Eine Welle von Erkrankten rollt auf uns zu."

"Die Lage ist unverändert ernst", lautet der eindringliche Appell des Ministerpräsidenten am Dienstag. Noch immer stehe Europa am Beginn der Corona-Pandemie. "Experten sagen, dass in der kommenden Woche eine Welle von Erkrankten auf uns zurollt", warnte Ministerpräsident Winfried Kretschmann am Dienstagmittag eindringlich vor einer Lockerung der Maßnahmen, die die baden-württembergische Landesregierung beschlossen hat und die vorerst bis Mitte Juni gilt - mit der Möglichkeit, vorzeitig widerrufen zu werden. Wie gut die Maßnahmen wirken, sei frühestens in zwei Wochen absehbar. Zuvor sei jede Diskussion, zur Normalität zurück zu kehren, nicht zielführend. Das Ziel, die Schulen ab 19. April wieder zu öffnen, wurde derweil nicht nach hinten korrigiert.

Kampf um Schutzkleidung, Masken, Beatmungsgeräte

Während die Kapazitäten in den Krankenhäusern weiterhin ausreichten, gestalte sich die Beschaffung von Schutzkleidung und Beatmungsgeräten immer schwieriger, berichtet Gesundheitsminister Lucha: "In den letzten Tagen haben wir zunehmend Mittel beschaffen können", so der Minister, der eine Größenordnung von 30 Millionen Schutzmasken nennt. "Es ist ein bisschen wie Wild West." Eine Task Force arbeite mit Hochdruck an der Beschaffung. "Wir stehen hier in brutalem Konkurrenzkampf mit dem Rest der Welt", ergänzt der Ministerpräsident. "Und der verläuft nicht immer fair."

Kretschmann erwartet, dass das Gesundheitssystem in den kommenden Wochen an seine Belastungsgrenze kommen wird. "Ob es das nicht übersteigt, hängt damit zusammen, ob wir die Verbreitung gebremst bekommen." Dass die Zeitspanne, in der sich die Fallzahlen verdoppeln, von drei auf fünf Tage gewachsen sei, sei ein gutes Zeichen - jedoch kein Grund zur Entwarnung.

"Fragen zur Lockerung der Regelungen verbieten sich", so Kretschmann. "Im Gegenteil: Es ist ganz wichtig, dass sich alle daran halten." Verstöße könnten nicht geduldet werden und würden verstärkt kontrolliert - gerade am Wochenende - und bestraft, kündigt der Ministerpräsident an.

Keine Mundschutzpflicht

Eine Mundschutzpflicht beim Einkaufen, wie sie Österreich nun einführt, sehe man beim Land noch nicht - wohl aber eine Empfehlung. Auch eine Ausgangssperre - sprich eine Verschärfung der Verordnungen - sei derzeit nicht angedacht.

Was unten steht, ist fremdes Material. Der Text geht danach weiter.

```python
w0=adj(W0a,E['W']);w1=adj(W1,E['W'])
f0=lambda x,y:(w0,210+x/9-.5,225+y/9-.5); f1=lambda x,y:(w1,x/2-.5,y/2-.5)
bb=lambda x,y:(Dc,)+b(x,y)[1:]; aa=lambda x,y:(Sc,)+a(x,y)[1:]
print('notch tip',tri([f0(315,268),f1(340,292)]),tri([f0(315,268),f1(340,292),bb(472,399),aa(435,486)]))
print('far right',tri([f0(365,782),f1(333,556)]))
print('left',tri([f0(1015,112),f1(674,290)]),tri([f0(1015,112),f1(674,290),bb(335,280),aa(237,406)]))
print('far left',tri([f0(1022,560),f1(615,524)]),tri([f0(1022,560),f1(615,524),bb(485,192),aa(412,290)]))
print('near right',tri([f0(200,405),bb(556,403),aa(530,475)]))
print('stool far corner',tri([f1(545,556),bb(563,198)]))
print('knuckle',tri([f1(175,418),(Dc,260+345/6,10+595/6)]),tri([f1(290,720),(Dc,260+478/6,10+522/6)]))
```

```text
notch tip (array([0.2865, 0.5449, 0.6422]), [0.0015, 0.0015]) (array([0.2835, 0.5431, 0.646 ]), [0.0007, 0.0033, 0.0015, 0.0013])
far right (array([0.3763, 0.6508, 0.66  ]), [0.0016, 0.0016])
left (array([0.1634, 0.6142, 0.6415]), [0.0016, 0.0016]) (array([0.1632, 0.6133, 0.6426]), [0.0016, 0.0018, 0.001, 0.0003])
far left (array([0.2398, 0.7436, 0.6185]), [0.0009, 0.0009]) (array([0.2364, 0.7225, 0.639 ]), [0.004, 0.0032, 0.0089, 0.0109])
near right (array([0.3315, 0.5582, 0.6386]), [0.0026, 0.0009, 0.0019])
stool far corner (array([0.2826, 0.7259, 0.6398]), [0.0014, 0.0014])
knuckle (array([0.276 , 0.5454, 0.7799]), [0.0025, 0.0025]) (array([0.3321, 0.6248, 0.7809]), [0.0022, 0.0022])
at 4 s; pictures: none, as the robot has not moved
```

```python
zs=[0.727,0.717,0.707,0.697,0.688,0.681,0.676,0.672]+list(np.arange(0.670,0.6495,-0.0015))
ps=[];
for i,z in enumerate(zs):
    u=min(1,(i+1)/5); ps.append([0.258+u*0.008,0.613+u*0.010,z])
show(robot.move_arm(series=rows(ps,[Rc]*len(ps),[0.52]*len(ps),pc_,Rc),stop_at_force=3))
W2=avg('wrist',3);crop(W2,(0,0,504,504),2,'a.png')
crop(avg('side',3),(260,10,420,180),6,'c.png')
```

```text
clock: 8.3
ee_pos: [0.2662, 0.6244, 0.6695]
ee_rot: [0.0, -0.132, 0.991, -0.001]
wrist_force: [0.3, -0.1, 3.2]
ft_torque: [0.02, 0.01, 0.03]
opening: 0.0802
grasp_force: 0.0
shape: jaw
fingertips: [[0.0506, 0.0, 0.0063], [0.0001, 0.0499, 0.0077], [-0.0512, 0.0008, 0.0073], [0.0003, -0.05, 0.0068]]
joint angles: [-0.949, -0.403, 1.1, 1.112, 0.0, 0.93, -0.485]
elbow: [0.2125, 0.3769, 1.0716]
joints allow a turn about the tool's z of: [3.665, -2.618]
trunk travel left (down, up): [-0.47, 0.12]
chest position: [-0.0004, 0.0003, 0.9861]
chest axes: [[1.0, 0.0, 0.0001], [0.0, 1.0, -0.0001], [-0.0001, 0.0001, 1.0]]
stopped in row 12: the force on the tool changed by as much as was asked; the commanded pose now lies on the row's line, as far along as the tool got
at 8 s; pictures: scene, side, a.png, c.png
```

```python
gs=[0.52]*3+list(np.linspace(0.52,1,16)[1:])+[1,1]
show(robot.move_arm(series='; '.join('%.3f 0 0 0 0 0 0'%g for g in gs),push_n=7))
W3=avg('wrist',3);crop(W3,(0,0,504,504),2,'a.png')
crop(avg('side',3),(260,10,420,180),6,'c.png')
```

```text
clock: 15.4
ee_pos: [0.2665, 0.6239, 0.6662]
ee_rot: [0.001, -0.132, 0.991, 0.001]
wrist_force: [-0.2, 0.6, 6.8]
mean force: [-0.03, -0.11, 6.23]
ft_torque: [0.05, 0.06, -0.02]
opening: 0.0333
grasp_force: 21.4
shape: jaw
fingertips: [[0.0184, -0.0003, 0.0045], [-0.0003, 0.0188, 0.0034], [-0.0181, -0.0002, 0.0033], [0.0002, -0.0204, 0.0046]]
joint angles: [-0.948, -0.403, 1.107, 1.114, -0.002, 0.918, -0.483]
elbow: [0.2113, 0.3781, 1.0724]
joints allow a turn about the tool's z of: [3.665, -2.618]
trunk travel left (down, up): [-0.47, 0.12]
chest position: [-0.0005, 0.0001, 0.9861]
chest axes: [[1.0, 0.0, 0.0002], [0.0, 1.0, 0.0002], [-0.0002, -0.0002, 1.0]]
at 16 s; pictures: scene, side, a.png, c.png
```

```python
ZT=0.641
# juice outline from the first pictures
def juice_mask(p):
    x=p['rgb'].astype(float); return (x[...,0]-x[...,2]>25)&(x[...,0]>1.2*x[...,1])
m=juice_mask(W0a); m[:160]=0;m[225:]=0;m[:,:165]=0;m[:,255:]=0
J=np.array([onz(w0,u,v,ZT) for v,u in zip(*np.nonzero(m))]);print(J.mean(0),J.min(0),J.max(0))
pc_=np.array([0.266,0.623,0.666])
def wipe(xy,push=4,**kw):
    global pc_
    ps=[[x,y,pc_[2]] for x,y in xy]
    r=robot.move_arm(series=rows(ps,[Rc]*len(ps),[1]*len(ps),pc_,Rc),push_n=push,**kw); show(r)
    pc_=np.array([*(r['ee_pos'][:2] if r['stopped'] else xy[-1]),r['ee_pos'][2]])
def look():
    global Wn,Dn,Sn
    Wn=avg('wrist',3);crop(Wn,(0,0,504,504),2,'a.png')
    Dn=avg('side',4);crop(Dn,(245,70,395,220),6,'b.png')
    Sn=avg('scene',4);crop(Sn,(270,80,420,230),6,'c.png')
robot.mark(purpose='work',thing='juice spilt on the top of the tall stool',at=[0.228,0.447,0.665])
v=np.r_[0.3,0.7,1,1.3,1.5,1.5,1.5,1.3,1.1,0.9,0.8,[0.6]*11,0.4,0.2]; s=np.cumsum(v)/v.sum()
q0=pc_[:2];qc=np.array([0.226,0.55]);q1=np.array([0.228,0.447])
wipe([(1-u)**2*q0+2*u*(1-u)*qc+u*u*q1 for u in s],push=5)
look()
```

Neben den Regeln für zwischenmenschliche Kontakte hätten schnelle Wirtschaftshilfen oberste Priorität. Anträge würden so schnell wie möglich bearbeitet, um "mit aller Kraft eine Insolvenzwelle zu verhindern." Auch Landwirte könnten ab kommender Woche Hilfen erhalten. Darüber hinaus habe das Land ein 100 Millionen Euro schweres Hilfspaket für Familien geschnürt, unter anderem um Kita- oder Schulgebühren zu bezahlen.

Handydaten zur Überprüfung erkrankter Personen diskutiert

Die Erhebung von Handydaten zur Verfolgung infizierter Personen und deren Kontakten hält Innenminister Strobl für sinnvoll. Zunächst solle es jedem Bürger freigestellt werden eine entsprechende App auf seinem Mobiltelefon zu installieren. "Wir müssen wissen, mit welchen Menschen Corona-Patienten Kontakt hatten und diese Menschen warnen können. Gleichzeitig sei es wichtig, solchen Methoden nicht in Normalzeiten Tür und Tor zu öffnen. "Da muss es einen klaren Schnitt geben – auch in anderen Bereichen müssen die Eingriffe in die Grundrechte nach der Krise wieder zurückgefahren werden."